Clients can set a smaller token window than the model’s maximum, which is a good way to control token usage and cost. This is controlled with the token_limits.post_instructions configuration (if you configure truncation with a retention_ratio type as shown below). As the name indicates, this controls the maximum number of input tokens for a Response, except for the instruction tokens. Setting post_instructions to 1,000 means that items over the 1,000 input token limit will not be sent to the model for a Response.
Truncation busts the cache near the beginning of the conversation, and if truncation occurs on every turn then cache rate will be very low. To mitigate this issue clients can configure truncation to drop more messages than necessary, which will extend the headroom before another truncation is needed. This can be controlled with the session.truncation.retention_ratio setting. The server defaults to a value of 1.0 , meaning truncation will remove only the items necessary. A value of 0.8 means a truncation would retain 80% of the maximum, dropping an additional 20%.

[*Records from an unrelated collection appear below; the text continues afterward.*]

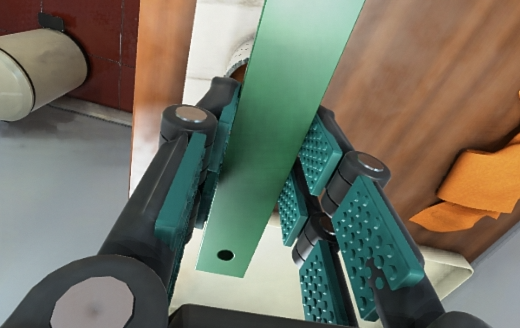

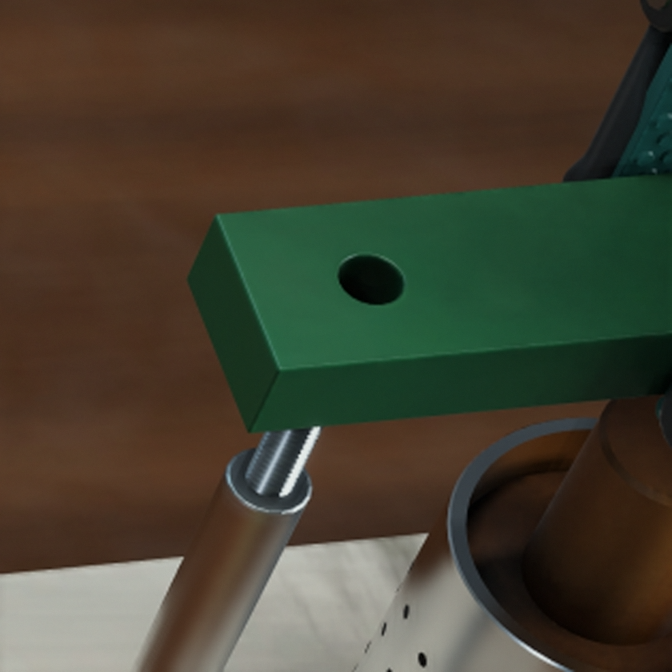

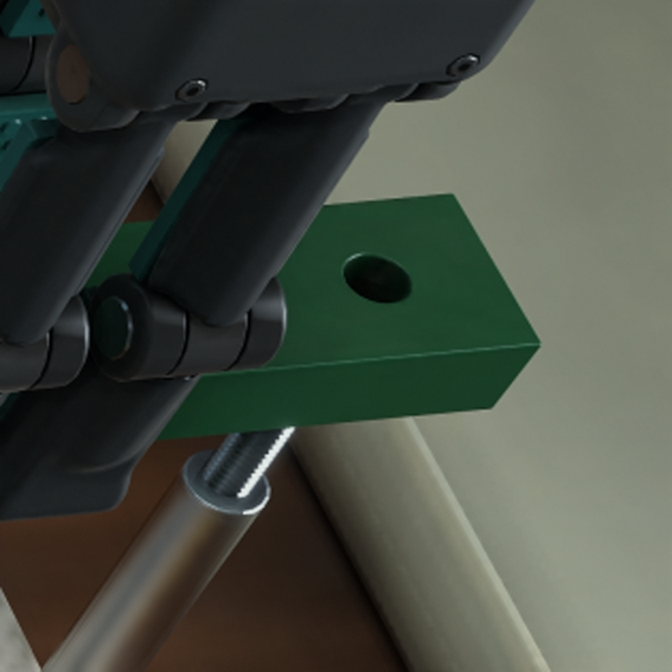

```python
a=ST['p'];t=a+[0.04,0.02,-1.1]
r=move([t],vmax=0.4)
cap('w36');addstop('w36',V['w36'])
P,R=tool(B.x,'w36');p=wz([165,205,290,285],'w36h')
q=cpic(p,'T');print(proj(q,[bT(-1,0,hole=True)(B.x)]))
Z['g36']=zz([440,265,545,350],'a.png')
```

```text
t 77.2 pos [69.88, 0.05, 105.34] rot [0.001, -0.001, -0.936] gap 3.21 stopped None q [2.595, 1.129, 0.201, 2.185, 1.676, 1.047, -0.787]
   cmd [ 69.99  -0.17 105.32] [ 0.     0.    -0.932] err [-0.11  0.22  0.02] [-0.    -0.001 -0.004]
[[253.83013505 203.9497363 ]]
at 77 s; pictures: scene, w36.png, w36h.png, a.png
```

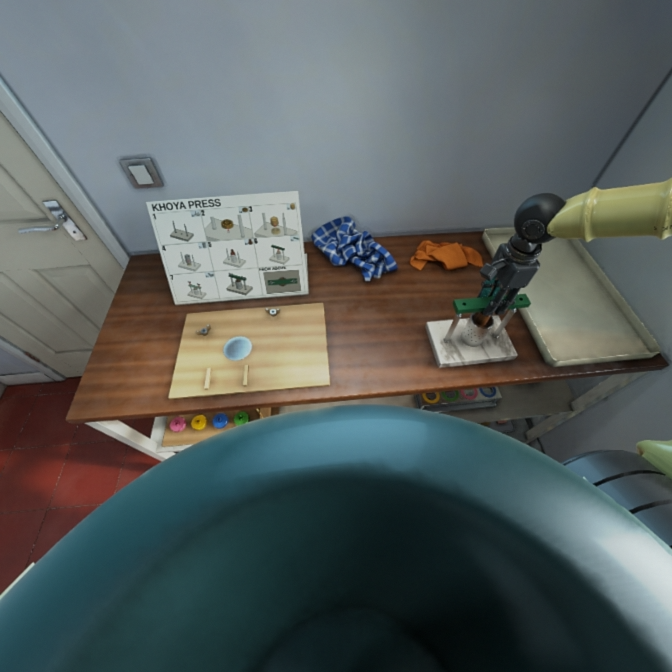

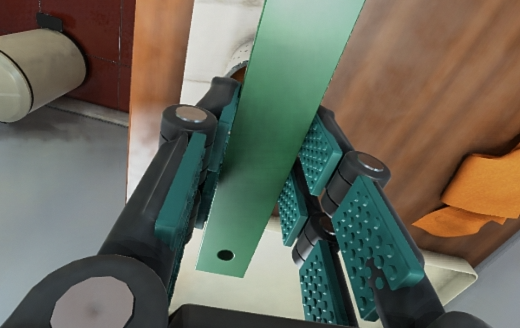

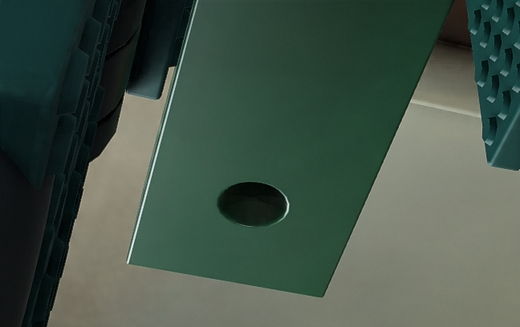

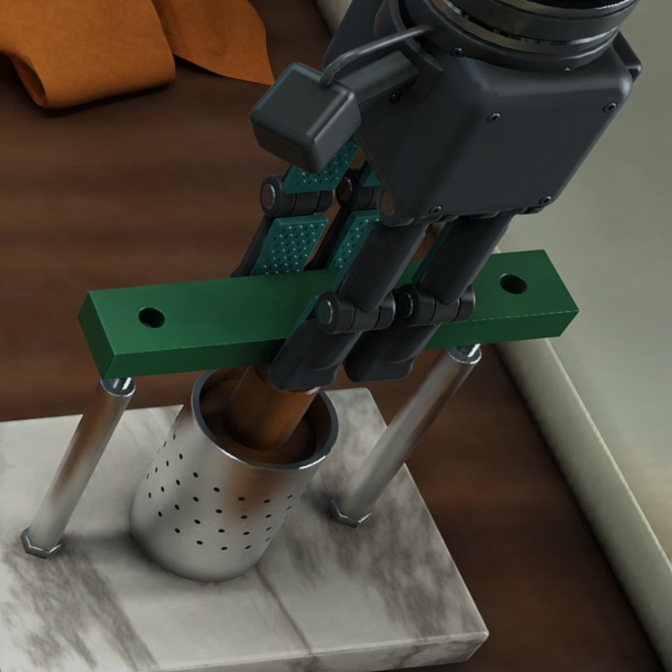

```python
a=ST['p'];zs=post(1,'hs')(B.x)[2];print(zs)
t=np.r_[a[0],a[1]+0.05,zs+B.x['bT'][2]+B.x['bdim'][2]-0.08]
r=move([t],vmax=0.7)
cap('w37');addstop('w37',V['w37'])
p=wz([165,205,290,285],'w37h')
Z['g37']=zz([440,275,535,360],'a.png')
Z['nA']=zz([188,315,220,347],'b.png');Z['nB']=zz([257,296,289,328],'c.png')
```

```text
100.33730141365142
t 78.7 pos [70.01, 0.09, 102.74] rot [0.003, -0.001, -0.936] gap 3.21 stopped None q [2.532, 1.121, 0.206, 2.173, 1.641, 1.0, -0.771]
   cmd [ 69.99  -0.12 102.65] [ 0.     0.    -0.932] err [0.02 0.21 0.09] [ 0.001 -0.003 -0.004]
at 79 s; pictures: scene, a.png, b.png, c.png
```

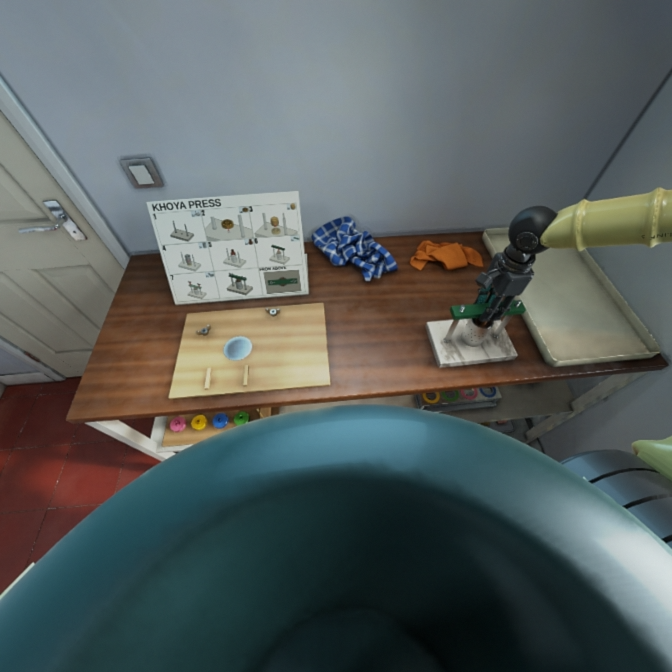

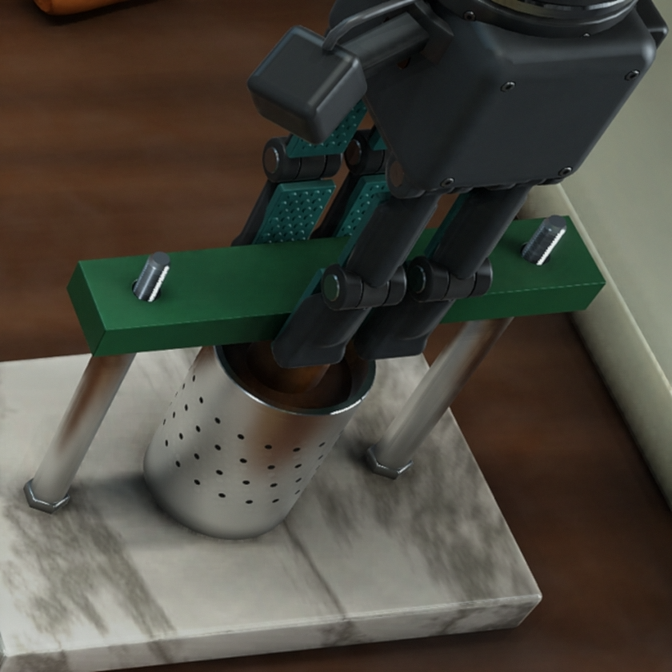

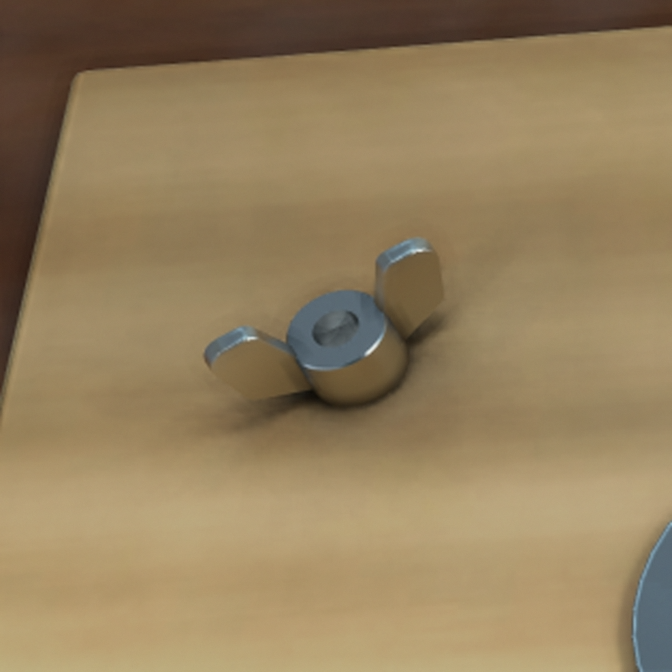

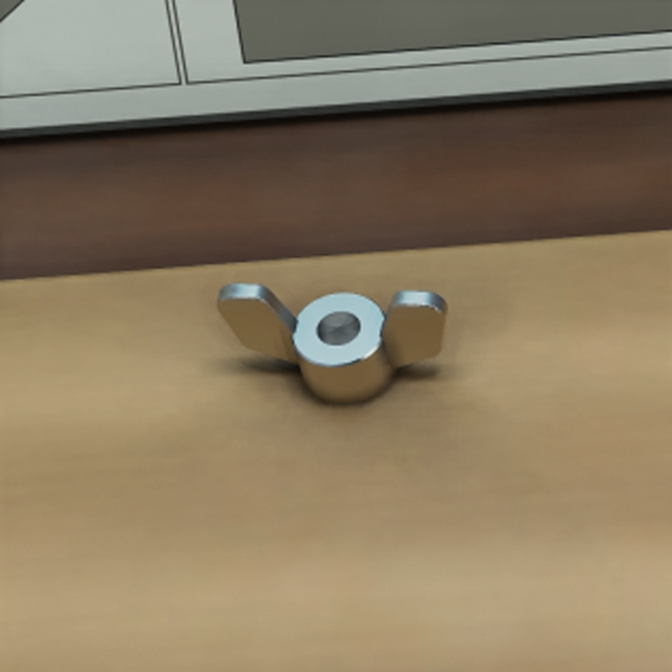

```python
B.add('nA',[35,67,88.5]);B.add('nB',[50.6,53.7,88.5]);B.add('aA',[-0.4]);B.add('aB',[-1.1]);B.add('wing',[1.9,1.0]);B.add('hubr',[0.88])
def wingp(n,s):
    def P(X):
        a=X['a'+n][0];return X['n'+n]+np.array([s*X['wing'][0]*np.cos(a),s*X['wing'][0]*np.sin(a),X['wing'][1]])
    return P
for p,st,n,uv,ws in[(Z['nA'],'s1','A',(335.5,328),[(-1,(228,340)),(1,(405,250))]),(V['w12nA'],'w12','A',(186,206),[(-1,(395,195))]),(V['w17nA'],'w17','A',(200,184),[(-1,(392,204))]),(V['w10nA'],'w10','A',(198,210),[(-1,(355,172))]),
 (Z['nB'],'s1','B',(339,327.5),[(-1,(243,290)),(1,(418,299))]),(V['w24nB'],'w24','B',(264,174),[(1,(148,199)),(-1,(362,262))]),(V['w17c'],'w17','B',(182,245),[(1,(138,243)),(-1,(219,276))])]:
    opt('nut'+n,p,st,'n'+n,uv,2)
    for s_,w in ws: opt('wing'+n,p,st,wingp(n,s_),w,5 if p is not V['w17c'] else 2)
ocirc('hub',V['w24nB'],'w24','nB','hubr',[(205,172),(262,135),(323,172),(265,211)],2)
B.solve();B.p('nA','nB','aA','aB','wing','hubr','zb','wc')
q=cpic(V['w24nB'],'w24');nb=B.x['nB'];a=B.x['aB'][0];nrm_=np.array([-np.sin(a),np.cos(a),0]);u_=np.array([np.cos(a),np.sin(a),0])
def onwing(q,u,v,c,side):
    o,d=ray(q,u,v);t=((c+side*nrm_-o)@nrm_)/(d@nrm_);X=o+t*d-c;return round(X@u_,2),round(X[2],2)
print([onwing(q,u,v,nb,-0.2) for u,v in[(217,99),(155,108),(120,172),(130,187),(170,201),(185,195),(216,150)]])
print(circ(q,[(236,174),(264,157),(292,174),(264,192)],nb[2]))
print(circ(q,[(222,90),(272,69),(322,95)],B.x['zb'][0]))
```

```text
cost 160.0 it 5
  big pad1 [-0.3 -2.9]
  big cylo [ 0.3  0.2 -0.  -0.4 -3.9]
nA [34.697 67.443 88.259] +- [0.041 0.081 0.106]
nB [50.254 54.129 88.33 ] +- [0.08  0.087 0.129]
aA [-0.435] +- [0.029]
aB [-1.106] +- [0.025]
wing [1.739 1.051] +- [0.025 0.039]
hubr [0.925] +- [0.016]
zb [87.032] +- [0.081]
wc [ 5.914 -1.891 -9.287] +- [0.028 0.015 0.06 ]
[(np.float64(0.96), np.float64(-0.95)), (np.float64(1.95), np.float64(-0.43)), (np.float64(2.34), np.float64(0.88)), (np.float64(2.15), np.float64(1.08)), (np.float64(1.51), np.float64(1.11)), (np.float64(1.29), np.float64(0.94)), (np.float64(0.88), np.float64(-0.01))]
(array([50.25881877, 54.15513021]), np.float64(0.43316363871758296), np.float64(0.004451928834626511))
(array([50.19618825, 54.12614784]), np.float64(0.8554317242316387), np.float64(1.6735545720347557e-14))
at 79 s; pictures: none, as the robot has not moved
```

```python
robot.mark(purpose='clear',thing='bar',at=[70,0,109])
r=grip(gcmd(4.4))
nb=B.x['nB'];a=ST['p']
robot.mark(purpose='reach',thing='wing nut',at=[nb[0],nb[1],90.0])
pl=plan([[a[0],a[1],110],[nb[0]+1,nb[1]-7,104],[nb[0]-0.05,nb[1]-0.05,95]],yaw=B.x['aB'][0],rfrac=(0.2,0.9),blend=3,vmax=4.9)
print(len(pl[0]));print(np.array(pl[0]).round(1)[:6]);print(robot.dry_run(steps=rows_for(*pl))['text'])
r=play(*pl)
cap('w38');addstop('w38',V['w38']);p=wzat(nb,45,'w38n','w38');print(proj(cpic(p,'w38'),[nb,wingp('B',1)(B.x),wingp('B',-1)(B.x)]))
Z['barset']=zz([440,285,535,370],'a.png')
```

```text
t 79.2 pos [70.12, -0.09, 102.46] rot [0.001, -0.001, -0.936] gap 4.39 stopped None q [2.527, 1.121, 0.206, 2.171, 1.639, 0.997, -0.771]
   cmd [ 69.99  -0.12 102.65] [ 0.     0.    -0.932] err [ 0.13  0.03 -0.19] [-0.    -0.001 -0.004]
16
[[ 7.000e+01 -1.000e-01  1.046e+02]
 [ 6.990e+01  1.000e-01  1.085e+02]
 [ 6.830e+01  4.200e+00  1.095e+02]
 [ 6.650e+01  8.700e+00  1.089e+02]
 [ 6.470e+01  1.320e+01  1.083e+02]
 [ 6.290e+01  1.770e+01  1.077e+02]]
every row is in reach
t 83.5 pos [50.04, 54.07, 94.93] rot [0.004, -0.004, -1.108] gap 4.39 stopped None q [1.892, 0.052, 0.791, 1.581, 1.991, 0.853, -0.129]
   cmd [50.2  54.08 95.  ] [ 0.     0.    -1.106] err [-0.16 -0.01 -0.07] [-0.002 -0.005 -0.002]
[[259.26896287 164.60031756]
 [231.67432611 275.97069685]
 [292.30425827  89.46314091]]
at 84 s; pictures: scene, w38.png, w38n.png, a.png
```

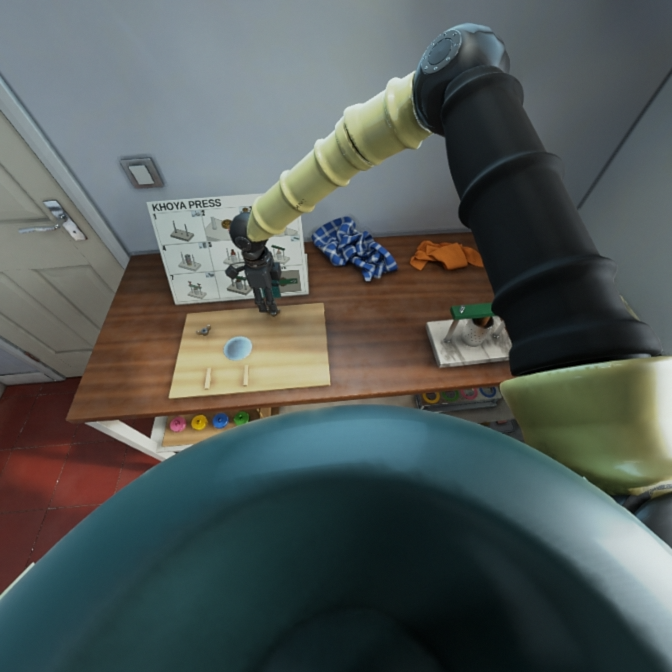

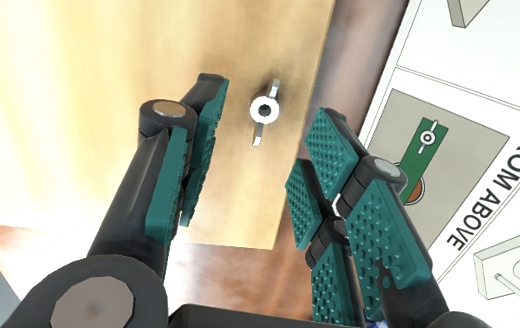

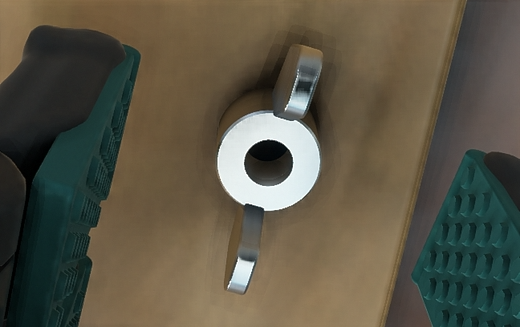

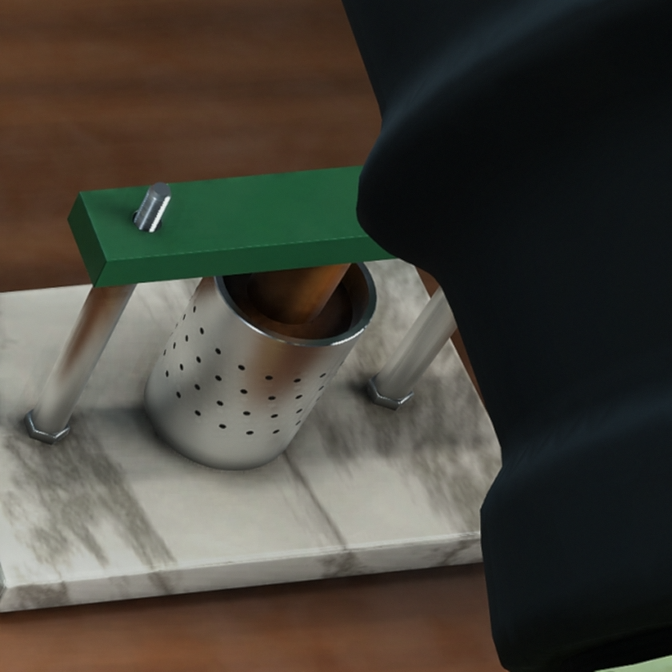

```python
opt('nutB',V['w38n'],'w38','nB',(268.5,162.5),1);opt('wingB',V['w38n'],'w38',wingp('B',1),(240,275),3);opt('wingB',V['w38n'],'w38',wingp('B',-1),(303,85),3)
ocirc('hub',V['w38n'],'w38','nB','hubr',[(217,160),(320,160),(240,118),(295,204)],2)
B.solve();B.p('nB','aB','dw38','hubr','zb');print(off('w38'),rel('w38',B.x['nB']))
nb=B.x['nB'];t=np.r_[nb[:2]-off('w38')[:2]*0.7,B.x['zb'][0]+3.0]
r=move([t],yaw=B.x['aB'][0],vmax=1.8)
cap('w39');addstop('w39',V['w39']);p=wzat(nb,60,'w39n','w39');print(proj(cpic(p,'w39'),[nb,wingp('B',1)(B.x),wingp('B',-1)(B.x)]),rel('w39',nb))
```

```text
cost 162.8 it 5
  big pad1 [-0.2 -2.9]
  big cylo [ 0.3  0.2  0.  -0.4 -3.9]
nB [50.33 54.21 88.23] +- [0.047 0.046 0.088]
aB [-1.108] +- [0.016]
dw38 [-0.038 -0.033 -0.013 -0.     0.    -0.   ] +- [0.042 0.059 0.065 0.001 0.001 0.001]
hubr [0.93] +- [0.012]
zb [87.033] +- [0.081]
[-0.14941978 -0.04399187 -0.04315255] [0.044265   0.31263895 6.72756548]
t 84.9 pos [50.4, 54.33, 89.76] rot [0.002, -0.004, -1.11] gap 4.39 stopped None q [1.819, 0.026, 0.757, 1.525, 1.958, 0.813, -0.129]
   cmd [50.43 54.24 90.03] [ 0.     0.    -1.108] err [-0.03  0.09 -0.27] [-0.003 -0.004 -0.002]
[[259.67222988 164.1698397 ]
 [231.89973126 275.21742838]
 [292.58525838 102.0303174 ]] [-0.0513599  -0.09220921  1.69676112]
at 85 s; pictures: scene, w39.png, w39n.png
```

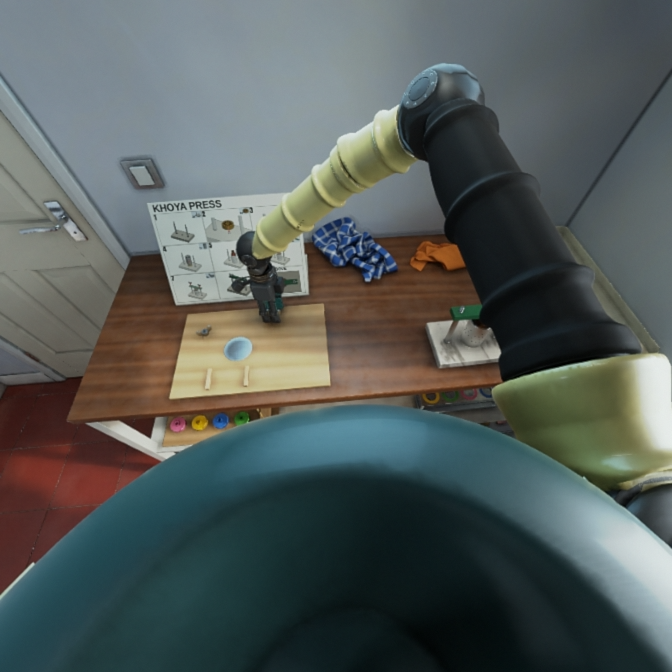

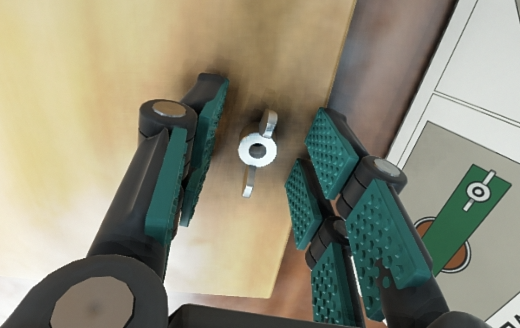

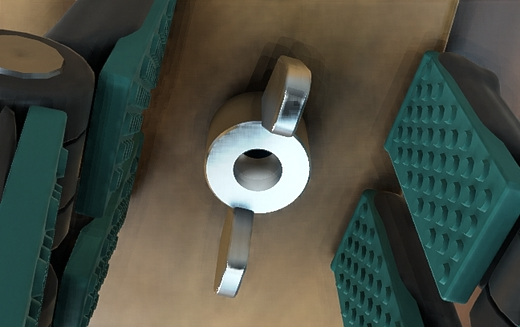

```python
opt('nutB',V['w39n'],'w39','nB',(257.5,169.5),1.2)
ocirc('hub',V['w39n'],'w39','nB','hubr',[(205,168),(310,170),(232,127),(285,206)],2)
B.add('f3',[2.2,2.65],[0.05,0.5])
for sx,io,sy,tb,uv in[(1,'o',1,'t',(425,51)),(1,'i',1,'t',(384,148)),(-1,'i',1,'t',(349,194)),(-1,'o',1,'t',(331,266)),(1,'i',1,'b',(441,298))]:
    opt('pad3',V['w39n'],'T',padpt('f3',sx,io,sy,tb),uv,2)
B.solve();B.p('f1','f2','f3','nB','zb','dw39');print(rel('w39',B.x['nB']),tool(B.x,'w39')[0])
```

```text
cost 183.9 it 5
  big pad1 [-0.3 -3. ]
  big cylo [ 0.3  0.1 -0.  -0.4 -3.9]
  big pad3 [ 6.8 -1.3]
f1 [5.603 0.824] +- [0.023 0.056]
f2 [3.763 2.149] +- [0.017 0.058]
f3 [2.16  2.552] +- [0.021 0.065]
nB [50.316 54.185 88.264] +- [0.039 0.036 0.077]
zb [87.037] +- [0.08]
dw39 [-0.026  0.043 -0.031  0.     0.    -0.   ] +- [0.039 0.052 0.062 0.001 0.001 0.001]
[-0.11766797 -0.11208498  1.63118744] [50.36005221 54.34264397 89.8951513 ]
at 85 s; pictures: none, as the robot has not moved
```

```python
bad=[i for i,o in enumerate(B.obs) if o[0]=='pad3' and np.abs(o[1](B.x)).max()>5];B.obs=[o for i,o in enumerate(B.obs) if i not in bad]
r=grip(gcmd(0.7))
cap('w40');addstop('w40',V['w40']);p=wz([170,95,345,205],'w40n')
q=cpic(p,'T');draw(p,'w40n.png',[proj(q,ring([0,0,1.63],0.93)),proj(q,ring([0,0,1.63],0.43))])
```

If you’re attempting to reduce Realtime API cost per session (for a given model), we recommend reducing limiting the number of tokens and setting a retention_ratio less than 1, as in the following example. Remember that there may be a tradeoff here in terms of lower cost but lower model memory for a given turn.
1
2
3
4
5
6
7
8
9
10
11
12
{
"event": "session.update",
"session": {
"truncation": {
"type": "retention_ratio",
"retention_ratio": 0.8,
"token_limits": {
"post_instructions": 8000
}
}
}
}Truncation can also be completely disabled, as shown below. When disabled an error will be returned if the Conversation is too long to create a Response. This may be useful if you intend to manage the Conversation size manually.
1
2
3
4
5
6
{
"event": "session.update",
"session": {
"truncation": "disabled"
}
}Other optimization strategies
Using a mini model
The Realtime speech2speech models come in a “normal” size and a mini size, which is significantly cheaper. The tradeoff here tends to be intelligence related to instruction following and function calling, which will not be as effective in the mini model. We recommend first testing applications with the larger model, refining your application and prompt, then attempting to optimize using the mini model.
Editing the Conversation
While truncation will occur automatically on the server, another cost management strategy is to manually edit the Conversation. A principle of the API is to allow full client control of the server-side Conversation, allowing the client to add and remove items at will.
1
2
3
4
{
"type": "conversation.item.delete",
"item_id": "item_CCXLecNJVIVR2HUy3ABLj"
}Clearing out old messages is a good way to reduce input token sizes and cost. This might remove important content, but a common strategy is to replace these old messages with a summary. Items can be deleted from the Conversation with a conversation.item.delete message as above, and can be added with a conversation.item.create message.
Estimating costs
Given the complexity in Realtime API token usage it can be difficult to estimate your costs ahead of time. A good approach is to use the Realtime Playground with your intended prompts and functions, and measure the token usage over a sample session. The token usage for a session can be found under the Logs tab in the Realtime Playground next to the session id.